Spark's eyes gleam with determination. "We prove them wrong in the most irrefutable way possible—by demonstrating absolute control over abilities they claimed you couldn't master."
"We need to train beyond personal development toward public demonstration," I explain to Vulcan as we stand in the center of the storm chamber. "Convert fear through visible control rather than verbal denial."
Vulcan studies me with intensity, his blue eyes scanning my face, my posture, my energy signature.
"Begin with basic electrical generation," he directs, his voice carrying authority without dominance.
I close my eyes, focusing on the energy reservoir I discovered during our bonding. The power flows differently now—less wild but somehow deeper, less flashy but more substantial. Blue-white current crackles across my palm with newfound intensity, more focused than before the disruption.
"Good," Vulcan murmurs, circling me with interest. "The energy signature has changed. More coherent wavelength structure. Greater density."
"It feels different," I confirm, studying the electricity dancing across my skin. "More... mine, somehow. Less borrowed."
"The disruption may have accelerated your genetic awakening," he theorizes, reaching out to trace a finger near the current without touching it. "Forced adaptation through stress response."
"Now direct the current toward the practice target," Vulcan instructs, indicating a reinforced metal structure twenty feet away.

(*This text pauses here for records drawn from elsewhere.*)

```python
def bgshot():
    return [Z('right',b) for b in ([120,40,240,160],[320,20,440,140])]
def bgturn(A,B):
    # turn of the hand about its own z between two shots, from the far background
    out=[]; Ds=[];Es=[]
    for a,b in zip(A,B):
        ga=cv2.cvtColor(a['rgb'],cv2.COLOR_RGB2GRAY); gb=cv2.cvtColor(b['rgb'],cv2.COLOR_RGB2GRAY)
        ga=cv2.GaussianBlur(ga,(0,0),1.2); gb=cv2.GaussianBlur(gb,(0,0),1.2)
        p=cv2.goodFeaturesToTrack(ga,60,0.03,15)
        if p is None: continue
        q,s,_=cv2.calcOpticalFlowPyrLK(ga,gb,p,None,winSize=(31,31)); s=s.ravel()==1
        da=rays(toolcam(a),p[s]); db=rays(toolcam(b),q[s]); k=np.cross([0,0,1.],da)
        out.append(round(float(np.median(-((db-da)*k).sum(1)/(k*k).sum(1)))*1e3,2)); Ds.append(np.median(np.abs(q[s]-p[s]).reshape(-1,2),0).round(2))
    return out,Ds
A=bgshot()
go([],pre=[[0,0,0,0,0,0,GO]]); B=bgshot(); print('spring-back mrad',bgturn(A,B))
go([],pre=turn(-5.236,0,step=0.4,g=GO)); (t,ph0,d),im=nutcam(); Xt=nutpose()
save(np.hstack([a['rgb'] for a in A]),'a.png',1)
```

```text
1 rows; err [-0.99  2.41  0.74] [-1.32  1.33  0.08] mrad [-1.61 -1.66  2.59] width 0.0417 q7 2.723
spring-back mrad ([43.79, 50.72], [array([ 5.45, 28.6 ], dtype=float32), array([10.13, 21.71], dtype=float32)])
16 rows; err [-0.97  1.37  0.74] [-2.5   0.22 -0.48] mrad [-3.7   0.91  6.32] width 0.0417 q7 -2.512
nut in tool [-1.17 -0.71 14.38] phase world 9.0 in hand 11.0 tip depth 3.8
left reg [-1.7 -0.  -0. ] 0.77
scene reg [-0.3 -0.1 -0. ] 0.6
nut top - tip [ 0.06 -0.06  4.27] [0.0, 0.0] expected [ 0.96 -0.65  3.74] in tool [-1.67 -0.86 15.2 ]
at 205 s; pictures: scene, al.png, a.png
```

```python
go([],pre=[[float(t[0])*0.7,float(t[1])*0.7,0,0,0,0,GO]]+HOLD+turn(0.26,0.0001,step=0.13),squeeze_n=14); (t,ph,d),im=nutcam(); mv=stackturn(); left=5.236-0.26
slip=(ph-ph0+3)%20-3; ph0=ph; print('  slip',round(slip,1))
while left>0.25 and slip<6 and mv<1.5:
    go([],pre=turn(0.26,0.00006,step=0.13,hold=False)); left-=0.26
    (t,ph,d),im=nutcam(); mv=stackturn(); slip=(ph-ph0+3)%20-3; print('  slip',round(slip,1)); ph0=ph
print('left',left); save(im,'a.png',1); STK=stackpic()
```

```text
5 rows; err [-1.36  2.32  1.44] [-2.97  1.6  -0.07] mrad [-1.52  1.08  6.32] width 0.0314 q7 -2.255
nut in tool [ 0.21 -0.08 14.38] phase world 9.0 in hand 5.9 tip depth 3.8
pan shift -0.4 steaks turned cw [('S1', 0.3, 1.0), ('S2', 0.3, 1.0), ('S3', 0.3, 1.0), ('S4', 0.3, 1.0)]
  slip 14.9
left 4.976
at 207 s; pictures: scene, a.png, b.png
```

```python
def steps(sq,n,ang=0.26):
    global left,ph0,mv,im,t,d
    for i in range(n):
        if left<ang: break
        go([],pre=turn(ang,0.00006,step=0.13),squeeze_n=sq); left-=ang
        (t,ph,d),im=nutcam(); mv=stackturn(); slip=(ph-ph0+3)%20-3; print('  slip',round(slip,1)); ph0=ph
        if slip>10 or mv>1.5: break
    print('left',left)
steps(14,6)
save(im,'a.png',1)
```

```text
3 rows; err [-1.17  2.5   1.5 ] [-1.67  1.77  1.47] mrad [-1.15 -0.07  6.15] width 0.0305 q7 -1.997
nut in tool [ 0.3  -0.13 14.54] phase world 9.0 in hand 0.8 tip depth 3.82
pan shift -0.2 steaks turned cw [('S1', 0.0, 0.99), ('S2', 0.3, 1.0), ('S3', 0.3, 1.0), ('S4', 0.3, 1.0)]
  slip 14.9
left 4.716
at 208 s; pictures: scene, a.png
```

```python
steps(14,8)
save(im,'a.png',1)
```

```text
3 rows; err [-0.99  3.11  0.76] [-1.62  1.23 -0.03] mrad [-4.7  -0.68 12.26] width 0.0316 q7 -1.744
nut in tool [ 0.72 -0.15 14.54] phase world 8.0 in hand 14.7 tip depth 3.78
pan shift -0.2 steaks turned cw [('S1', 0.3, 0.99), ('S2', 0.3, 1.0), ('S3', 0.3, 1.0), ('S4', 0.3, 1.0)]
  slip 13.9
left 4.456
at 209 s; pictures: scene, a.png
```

I narrow my focus, channeling the electricity toward the target. The current leaves my palm with concentrated power, hitting the bullseye with perfect accuracy.
Instead of dispersing on contact as expected, the current does something unprecedented—energy penetrating the metal surface, electricity passing through the conductive material, power transferring into the metal pole rather than discharging upon impact.
The metal target glows with absorbed energy—electrical current traveling throughout its internal structure, visible power illuminating conductive pathways, tangible force spreading through the physical form without dissipation.
Vulcan stares, his expression shifting from controlled instruction to naked amazement. "The disruption didn't weaken us," he realizes, excitement threading his voice. "It somehow strengthened us—forced adaptation through resilience development."
I stare at the glowing target, immediately seeing defensive applications, offensive potential, practical implementations beyond simple demonstration.
"Try to recall it," Vulcan suggests, curiosity overriding training protocol.
I extend my hand toward the still-glowing target, focusing on the energy I sent into it. To my surprise, I feel a connection—a tether linking me to the electricity now contained within the metal structure.
With a gentle mental tug, the energy flows back to me, returning to my palm in a concentrated stream that makes my skin tingle with power.
"Holy shit," I breathe, staring at the reclaimed energy dancing across my fingers. "That's new."
Vulcan's eyes gleam with fascination. "That's unprecedented. Dragons discharge electrical energy. We don't reclaim it after release."
"My electricity isn't pure dragon," I observe. "Hybrid abilities mean hybrid manifestations."
The realization hits me with weight far beyond this single moment.
Cross-species bonds don’t just create personal connection—they produce new capabilities, unexpected advantages, benefits no one predicted.
The traditionalists tried to sabotage us, but instead they’ve strengthened what they meant to destroy.
Vulcan steps closer to the darkened crystal, eyes bright with excitement as he studies the phenomenon.
“Electrical integrity holds despite direct contact,” he murmurs. “Human bioelectric patterns merging with dragon storm energy—forming a stable structure that should be impossible.”
I watch his fascination with quiet pride. Our bond has proven stronger, more resilient, than theory ever allowed.
This is why cross-species bonding matters, I realize—not just for us, but for both peoples.
“Can you expand it?” Vulcan asks suddenly, his mind already racing ahead. “Not just a single point, but a field—an area of sustained energy.”